While I agree with the last sentence at least to the extent that we’ll rarely have unanimity on the right course of action, I disagree with Aziz’s pessimism that any government interventions must be ruinous to personal liberty and with the implication that we should do nothing even if the preponderance of evidence indicates we should.

In fact, the Prisoner’s Dilemma shows us how to take appropriate action in a minimally interventionalist way. The EPA’s SO2 emissions trading scheme is a great example. Here’s a pollutant that causes acid rain’a social negative only partially felt by the actor (energy company) causing the problem by burning coal to generate electricity for sale (the pay-off that’s all theirs, creating an incentive to pump more SO2 into the atmosphere). The EPA could’ve banned SO2, but that would’ve (in the short term, for certain companies and localities) been economically disastrous. So they instituted caps and started a emissions credit trading market that changed the pay-off matrix such that emissions would be reduced without micromanaging regulation for each utility.

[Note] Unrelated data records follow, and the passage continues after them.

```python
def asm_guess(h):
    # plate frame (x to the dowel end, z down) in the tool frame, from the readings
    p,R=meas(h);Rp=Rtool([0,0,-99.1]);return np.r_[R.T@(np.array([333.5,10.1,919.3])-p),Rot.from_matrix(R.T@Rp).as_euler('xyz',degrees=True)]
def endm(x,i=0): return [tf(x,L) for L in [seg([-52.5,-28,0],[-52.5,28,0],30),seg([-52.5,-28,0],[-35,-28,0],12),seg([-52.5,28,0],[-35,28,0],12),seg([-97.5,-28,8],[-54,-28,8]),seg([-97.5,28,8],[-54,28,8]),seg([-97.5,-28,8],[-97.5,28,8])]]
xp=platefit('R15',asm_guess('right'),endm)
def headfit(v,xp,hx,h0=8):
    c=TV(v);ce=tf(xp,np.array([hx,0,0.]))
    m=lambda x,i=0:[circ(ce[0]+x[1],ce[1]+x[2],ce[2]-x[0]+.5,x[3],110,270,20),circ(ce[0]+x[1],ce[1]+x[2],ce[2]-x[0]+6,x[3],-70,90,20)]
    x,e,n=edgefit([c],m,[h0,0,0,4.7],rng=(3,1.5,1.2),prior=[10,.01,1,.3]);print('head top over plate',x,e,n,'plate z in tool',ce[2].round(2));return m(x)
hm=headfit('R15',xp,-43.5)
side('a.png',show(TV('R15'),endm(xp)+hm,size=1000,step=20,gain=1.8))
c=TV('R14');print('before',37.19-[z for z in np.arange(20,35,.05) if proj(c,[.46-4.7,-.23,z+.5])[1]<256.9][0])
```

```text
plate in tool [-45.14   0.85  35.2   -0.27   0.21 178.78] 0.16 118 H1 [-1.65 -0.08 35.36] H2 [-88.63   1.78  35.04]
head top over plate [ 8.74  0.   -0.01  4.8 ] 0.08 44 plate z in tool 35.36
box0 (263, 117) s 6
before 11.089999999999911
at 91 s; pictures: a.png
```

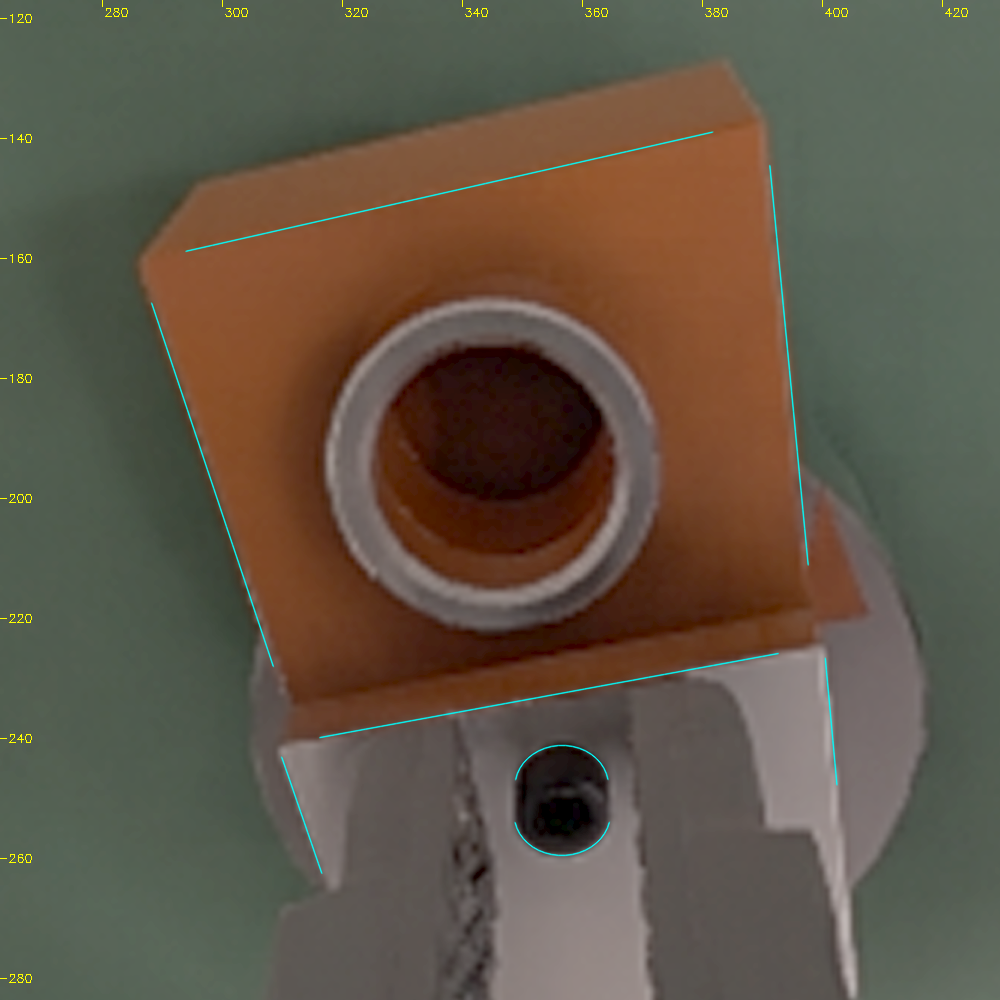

Of course, we’re all used to and appreciative of much more intrusive regulation on a personal level already. Enforcing property rights is one way the government right now avoids situations where the pay-off matrix in a single-shot interaction favors ‘defection’ as in stealing and plundering. We’ve accepted the restriction on personal liberty to not take another’s property and it’s served us well to have government enforce such regulations strictly.

The bottom line is that the intervention must be proportional to the harm. The real problem with government intervention is in the disagreements in assessing harm and therefore the level of regulation required to avoid it.